First, we will need the following

Proposition: Let $(a_n), (b_n)$ be two sequences with exponential generating functions $A(x) = \sum a_n \frac {x^n}{n!}, B(x) = \sum b_n \frac {x^n}{n!}$ and suppose that $C(x) = A(x) B(x) = \sum c_n \frac {x^n}{n!}$ . Then

$c_n = \sum_{k = 0}^{n} {n \choose k} a_k b_{n - k}.$

Exponential generating functions are used to study sequences like the Bell numbers whose growth rate makes their ordinary generating functions bad (for example, they might converge nowhere). The multiplication of exponential generating functions, as opposed to ordinary generating functions, occurs in situations where order counts. Certainly there's much more to be said about this point.

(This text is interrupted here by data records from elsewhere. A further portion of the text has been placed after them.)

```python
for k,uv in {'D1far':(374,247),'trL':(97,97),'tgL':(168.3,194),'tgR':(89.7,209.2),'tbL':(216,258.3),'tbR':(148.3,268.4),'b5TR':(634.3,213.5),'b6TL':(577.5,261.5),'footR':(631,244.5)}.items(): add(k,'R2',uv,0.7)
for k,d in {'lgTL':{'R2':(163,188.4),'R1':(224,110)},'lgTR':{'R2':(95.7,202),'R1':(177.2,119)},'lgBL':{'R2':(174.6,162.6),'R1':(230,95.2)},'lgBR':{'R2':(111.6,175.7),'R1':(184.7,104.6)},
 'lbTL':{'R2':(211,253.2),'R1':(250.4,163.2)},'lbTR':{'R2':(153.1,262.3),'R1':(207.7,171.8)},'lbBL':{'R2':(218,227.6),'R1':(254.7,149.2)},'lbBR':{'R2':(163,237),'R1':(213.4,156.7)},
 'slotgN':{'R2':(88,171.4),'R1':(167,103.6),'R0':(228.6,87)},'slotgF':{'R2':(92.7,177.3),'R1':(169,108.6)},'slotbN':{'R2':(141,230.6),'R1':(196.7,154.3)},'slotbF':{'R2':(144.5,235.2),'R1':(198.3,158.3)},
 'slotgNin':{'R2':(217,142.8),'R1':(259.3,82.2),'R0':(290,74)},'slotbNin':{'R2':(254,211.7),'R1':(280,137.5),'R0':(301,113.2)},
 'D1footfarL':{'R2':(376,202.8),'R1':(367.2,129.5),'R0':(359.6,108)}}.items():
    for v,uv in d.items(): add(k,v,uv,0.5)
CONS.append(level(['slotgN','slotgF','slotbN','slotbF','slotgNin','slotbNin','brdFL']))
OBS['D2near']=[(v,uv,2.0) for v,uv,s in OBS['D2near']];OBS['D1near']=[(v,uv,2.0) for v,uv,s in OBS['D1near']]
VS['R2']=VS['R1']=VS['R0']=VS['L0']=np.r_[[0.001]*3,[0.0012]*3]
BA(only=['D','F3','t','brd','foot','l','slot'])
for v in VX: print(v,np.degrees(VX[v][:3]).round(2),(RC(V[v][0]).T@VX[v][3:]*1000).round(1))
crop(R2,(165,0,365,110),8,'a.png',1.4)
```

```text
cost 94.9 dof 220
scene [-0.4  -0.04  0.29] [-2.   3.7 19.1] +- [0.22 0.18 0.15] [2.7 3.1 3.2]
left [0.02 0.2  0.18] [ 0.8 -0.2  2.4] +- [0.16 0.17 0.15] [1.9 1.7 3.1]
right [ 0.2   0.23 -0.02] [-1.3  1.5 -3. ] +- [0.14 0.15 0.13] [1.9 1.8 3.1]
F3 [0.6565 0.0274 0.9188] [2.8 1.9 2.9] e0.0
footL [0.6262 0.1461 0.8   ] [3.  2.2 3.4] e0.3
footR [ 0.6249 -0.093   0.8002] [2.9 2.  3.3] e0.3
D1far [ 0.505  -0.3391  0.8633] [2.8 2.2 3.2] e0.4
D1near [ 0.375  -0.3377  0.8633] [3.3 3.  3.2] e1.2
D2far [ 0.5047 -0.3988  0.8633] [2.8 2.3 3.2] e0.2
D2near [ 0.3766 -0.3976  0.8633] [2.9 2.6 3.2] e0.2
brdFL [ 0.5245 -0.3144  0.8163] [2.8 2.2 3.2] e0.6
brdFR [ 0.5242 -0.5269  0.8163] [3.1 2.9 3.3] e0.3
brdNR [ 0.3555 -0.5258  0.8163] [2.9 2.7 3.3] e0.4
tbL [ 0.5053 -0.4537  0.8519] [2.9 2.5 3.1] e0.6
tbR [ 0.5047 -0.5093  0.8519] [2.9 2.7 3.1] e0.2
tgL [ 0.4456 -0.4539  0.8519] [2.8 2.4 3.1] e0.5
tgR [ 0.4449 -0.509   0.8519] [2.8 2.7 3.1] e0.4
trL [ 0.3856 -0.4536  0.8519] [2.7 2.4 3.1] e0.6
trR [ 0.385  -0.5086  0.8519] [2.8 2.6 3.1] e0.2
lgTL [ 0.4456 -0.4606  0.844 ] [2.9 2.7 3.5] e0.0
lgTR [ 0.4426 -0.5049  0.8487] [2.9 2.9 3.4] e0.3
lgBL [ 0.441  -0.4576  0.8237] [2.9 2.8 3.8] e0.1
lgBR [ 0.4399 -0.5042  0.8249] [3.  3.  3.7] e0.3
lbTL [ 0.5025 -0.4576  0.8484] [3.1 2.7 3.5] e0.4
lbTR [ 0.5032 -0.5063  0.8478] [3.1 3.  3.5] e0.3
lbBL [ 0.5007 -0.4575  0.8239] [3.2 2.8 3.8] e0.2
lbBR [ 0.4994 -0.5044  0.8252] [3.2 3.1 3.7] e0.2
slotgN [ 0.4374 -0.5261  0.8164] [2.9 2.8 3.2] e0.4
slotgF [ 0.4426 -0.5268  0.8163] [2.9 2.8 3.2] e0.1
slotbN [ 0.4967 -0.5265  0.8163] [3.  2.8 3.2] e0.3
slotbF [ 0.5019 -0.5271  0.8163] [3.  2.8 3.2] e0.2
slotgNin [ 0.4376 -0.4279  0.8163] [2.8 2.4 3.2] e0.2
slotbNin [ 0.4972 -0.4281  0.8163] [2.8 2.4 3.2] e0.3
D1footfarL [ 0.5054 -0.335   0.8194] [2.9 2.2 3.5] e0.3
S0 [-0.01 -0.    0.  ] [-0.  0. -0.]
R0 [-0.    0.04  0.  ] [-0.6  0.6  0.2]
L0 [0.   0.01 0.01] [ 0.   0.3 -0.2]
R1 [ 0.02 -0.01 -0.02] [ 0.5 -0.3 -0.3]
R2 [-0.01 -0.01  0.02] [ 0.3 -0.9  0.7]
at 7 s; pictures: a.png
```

But the interesting thing here is the correspondence between the convolution above and an operation I referred to as a "Newton transform" (this is not standard terminology) that assigns to a sequence $(a_n)$ the function

$\sum a_n {x \choose n}.$

If we shift our focus of attention instead to the sequence

$c_n = \sum_{k = 0}^{n} a_k {n \choose k}$

we can find in it a combinatorial interpretation: if $a_k$ is the number of ways to arrange $k$ objects in some way such that order matters, $c_n$ is the number of ways to arrange some objects from among $n$ distinguishable objects in that way. It is now obvious that

$C(x) = e^x A(x).$

This is poweful! If $A(x)$ is a polynomial, it consists of a finite number of terms whose coefficients specify the coefficients, in Newton form, of a polynomial whose positive integer values are the coefficients of the LHS! It appears that multiplication by $e^x$ alone is enough for us to automatically compute values of a polynomial by specifying only its Newton coefficients. You may also recall a combinatorial identity whose (non-combinatorial!) proof is now trivial: letting $a_n = r! {n \choose r}$ gives

$A(x) = \sum_{n = r}^{\infty} \frac {x^n}{(n - r)!} = x^r e^x$

hence $C(x) = x^r e^{2x}$ and

$\frac {c_n}{r!} = \sum_{k = 0}^{n} {k \choose r} {n \choose k} = {n \choose r} 2^{n - r}$

as before. Also note that the combinatorial interpretation of $c_n$ I gave above is consistent with the interpretation I gave in that post.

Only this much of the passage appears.